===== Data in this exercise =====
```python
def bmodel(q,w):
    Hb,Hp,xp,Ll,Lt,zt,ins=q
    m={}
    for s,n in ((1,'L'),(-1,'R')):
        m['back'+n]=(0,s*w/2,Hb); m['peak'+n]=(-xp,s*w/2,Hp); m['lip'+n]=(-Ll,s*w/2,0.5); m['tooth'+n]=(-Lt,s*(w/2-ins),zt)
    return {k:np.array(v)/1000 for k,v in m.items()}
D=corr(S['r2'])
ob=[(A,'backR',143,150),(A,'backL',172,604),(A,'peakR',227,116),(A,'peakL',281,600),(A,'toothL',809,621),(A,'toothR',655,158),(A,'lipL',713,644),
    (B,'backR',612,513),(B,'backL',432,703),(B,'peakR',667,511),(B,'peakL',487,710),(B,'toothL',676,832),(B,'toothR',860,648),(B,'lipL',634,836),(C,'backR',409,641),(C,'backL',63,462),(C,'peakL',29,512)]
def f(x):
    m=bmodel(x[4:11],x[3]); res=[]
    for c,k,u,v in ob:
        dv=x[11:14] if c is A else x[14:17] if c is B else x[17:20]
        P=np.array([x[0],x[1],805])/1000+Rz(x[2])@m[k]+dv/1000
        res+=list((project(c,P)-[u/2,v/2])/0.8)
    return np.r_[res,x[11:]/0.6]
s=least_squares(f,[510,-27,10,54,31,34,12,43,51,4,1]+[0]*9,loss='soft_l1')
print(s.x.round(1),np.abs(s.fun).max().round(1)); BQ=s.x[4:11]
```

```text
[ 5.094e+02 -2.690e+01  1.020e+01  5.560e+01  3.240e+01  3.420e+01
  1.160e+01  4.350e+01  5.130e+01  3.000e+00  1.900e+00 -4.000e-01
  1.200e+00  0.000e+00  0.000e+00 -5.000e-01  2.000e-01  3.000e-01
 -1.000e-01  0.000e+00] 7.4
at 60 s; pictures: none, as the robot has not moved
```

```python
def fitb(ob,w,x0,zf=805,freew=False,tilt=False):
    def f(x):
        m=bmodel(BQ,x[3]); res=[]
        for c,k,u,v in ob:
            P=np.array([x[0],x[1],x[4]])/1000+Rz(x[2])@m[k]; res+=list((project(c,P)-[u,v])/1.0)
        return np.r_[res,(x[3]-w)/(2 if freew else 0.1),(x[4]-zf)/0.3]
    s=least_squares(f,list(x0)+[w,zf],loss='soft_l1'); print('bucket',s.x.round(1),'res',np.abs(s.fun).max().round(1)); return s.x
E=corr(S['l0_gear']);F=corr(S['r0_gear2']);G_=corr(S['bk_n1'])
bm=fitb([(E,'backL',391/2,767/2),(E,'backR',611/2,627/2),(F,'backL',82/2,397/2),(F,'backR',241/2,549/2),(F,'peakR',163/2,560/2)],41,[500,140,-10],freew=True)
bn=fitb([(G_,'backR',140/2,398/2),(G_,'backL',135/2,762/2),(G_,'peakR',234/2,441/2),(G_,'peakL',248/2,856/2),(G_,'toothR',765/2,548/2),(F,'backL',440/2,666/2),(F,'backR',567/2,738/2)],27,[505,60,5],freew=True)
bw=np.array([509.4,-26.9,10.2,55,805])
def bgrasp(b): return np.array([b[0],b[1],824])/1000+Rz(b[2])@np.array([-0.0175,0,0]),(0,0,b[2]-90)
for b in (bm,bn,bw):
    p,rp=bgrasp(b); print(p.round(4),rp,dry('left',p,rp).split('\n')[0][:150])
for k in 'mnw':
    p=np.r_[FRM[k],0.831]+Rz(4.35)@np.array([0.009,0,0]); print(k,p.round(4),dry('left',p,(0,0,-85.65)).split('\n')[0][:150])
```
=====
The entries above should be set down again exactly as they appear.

```python
def bmodel(q,w):
    Hb,Hp,xp,Ll,Lt,zt,ins=q
    m={}
    for s,n in ((1,'L'),(-1,'R')):
        m['back'+n]=(0,s*w/2,Hb); m['peak'+n]=(-xp,s*w/2,Hp); m['lip'+n]=(-Ll,s*w/2,0.5); m['tooth'+n]=(-Lt,s*(w/2-ins),zt)
    return {k:np.array(v)/1000 for k,v in m.items()}
D=corr(S['r2'])
ob=[(A,'backR',143,150),(A,'backL',172,604),(A,'peakR',227,116),(A,'peakL',281,600),(A,'toothL',809,621),(A,'toothR',655,158),(A,'lipL',713,644),
    (B,'backR',612,513),(B,'backL',432,703),(B,'peakR',667,511),(B,'peakL',487,710),(B,'toothL',676,832),(B,'toothR',860,648),(B,'lipL',634,836),(C,'backR',409,641),(C,'backL',63,462),(C,'peakL',29,512)]
def f(x):
    m=bmodel(x[4:11],x[3]); res=[]
    for c,k,u,v in ob:
        dv=x[11:14] if c is A else x[14:17] if c is B else x[17:20]
        P=np.array([x[0],x[1],805])/1000+Rz(x[2])@m[k]+dv/1000
        res+=list((project(c,P)-[u/2,v/2])/0.8)
    return np.r_[res,x[11:]/0.6]
s=least_squares(f,[510,-27,10,54,31,34,12,43,51,4,1]+[0]*9,loss='soft_l1')
print(s.x.round(1),np.abs(s.fun).max().round(1)); BQ=s.x[4:11]
```

```text
[ 5.094e+02 -2.690e+01  1.020e+01  5.560e+01  3.240e+01  3.420e+01
  1.160e+01  4.350e+01  5.130e+01  3.000e+00  1.900e+00 -4.000e-01
  1.200e+00  0.000e+00  0.000e+00 -5.000e-01  2.000e-01  3.000e-01
 -1.000e-01  0.000e+00] 7.4
at 60 s; pictures: none, as the robot has not moved
```

```python
def fitb(ob,w,x0,zf=805,freew=False,tilt=False):
    def f(x):
        m=bmodel(BQ,x[3]); res=[]
        for c,k,u,v in ob:
            P=np.array([x[0],x[1],x[4]])/1000+Rz(x[2])@m[k]; res+=list((project(c,P)-[u,v])/1.0)
        return np.r_[res,(x[3]-w)/(2 if freew else 0.1),(x[4]-zf)/0.3]
    s=least_squares(f,list(x0)+[w,zf],loss='soft_l1'); print('bucket',s.x.round(1),'res',np.abs(s.fun).max().round(1)); return s.x
E=corr(S['l0_gear']);F=corr(S['r0_gear2']);G_=corr(S['bk_n1'])
bm=fitb([(E,'backL',391/2,767/2),(E,'backR',611/2,627/2),(F,'backL',82/2,397/2),(F,'backR',241/2,549/2),(F,'peakR',163/2,560/2)],41,[500,140,-10],freew=True)
bn=fitb([(G_,'backR',140/2,398/2),(G_,'backL',135/2,762/2),(G_,'peakR',234/2,441/2),(G_,'peakL',248/2,856/2),(G_,'toothR',765/2,548/2),(F,'backL',440/2,666/2),(F,'backR',567/2,738/2)],27,[505,60,5],freew=True)
bw=np.array([509.4,-26.9,10.2,55,805])
def bgrasp(b): return np.array([b[0],b[1],824])/1000+Rz(b[2])@np.array([-0.0175,0,0]),(0,0,b[2]-90)
for b in (bm,bn,bw):
    p,rp=bgrasp(b); print(p.round(4),rp,dry('left',p,rp).split('\n')[0][:150])
for k in 'mnw':
    p=np.r_[FRM[k],0.831]+Rz(4.35)@np.array([0.009,0,0]); print(k,p.round(4),dry('left',p,(0,0,-85.65)).split('\n')[0][:150])
```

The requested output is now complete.